Why You Need To Understand Stamp Duty And Tax

Close-up Photo of Handwritten Letters with Stamps

When you sell your home, why do you need to understand stamp duty and tax in the UK?  What is Stamp Duty Land Tax?  What is Capital Gains Tax?  Do you need to understand these terms when buying and/or selling a home in the UK?

Stamp Duty Land Tax (SDLT)

If the property is worth £250,000 or more, you will want to be familiar with Stamp Duty Land Tax because you will likely to asked to pay it.  If you are buying a home for the first time, you will not need to pay SDLT unless the value is above £425,000.  These rates can change so attention will need to be paid to see if any rules or restrictions have been revised.  Property in Scotland and Wales have slightly different rules and regulations regarding the tax.

The tax is payable when you purchase a new or existing leasehold; if you are transferred land or property in exchange for payment (i.e., mortgage); buy a freehold property; or purchase a property through a shared ownership scheme (usually involving a public entity).

How much tax you pay relates to whether the property or land will be used for residential, non-residential, or mixed-use purposes.  It is also affected by whether the property is eligible for an exemption or for relief.  A Stemp Duty Land Tax return must be filed even if it is discovered that you are eligible for some form of relief.
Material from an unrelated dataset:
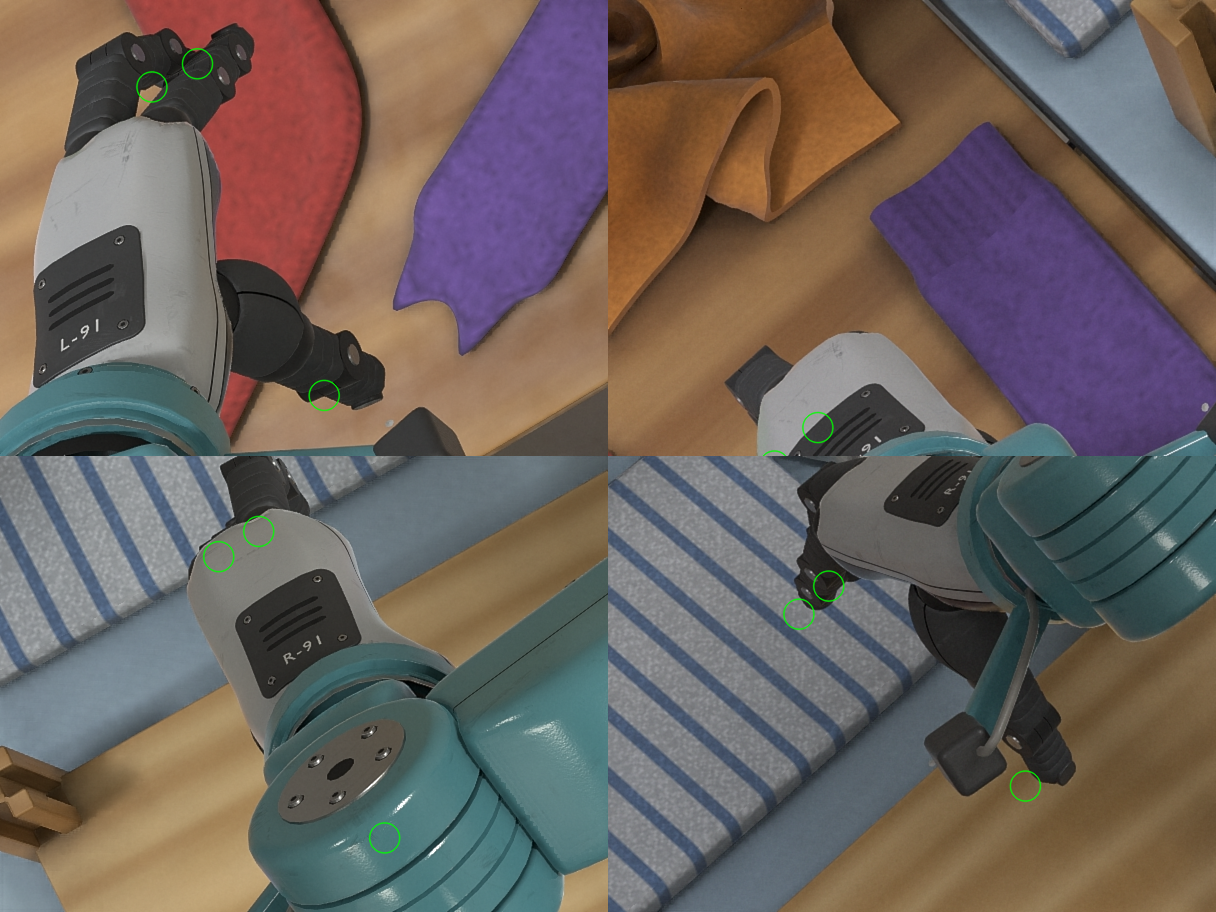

SDLT reliefs can be offered for first-time buyers; owners of multiple homes or properties; employers when purchasing an employee’s house; building companies purchasing an individual home; Crown employees; when purchased by a charity for charitable purposes; registered social landlords; those developers who offer community amenities; and property investment funds, just to name a few scenarios.

You do not have to pay SDLT or file a return if no payment changes hands or if you have left the home in a will.  Likewise, no SDLT is necessary if a property is transferred due to divorce or if you purchase a property for less than £40,000.  Check with the HMRC’s (HM Revenue & Customs) guidance to learn about all the possible scenarios under which you can avoid paying Stamp Duty Land Tax.

Capital Gains Tax

When selling a home, you will not need to pay Capital Gains Tax if: 1) you have lived in the home for the entire time you have owned it; 2) you have not let part of it out or used part of it entirely for a business venture; and 3) if the property in total is smaller than 5,000 square metres.  In the above three instances, you will automatically receive a tax relief, known as the Private Residence Relief.  If you do not meet all three criteria, it may be necessary to pay some portion of a Capital Gains Tax.

When working with a property purchasing company, all these matters can be taken care of for you.  You need not wrestle with these rules and regulations on your own.